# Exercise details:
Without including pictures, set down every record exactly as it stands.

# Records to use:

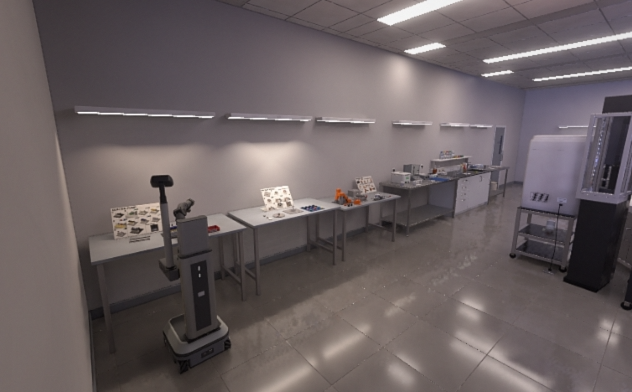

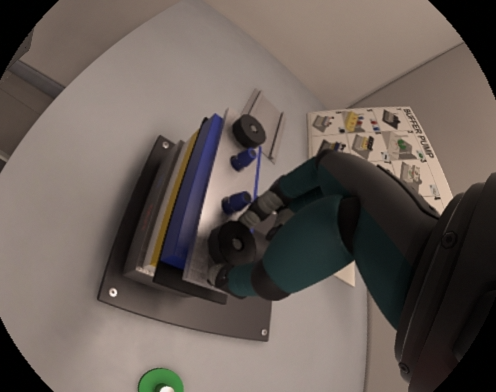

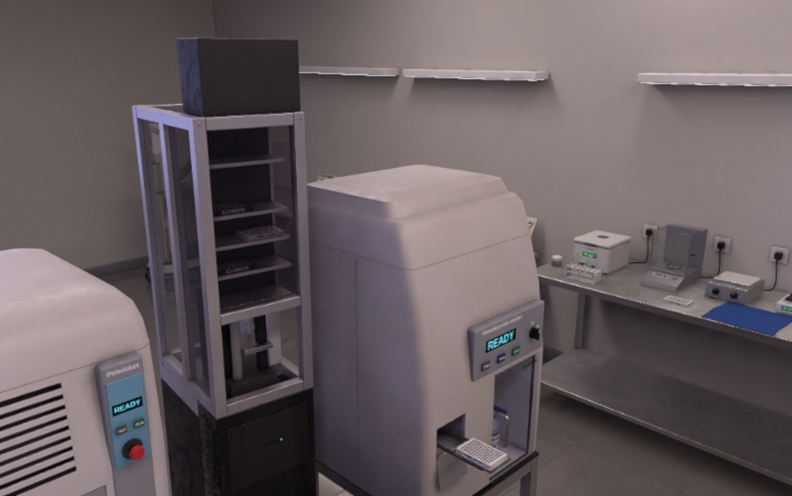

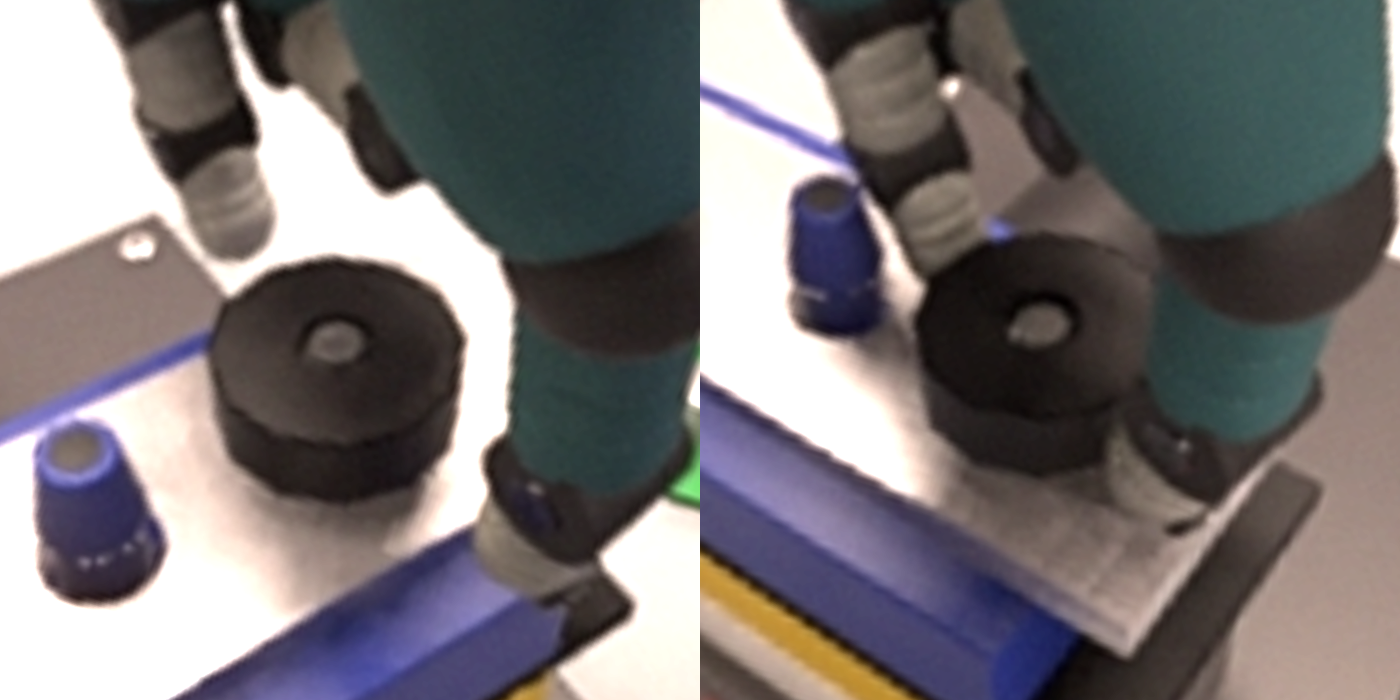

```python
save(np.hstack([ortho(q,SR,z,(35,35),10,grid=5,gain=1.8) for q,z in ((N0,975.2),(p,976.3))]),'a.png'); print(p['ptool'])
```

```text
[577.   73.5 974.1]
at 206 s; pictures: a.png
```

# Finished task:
```python
save(np.hstack([ortho(q,SR,z,(35,35),10,grid=5,gain=1.8) for q,z in ((N0,975.2),(p,976.3))]),'a.png'); print(p['ptool'])
```

```text
[577.   73.5 974.1]
at 206 s; pictures: a.png
```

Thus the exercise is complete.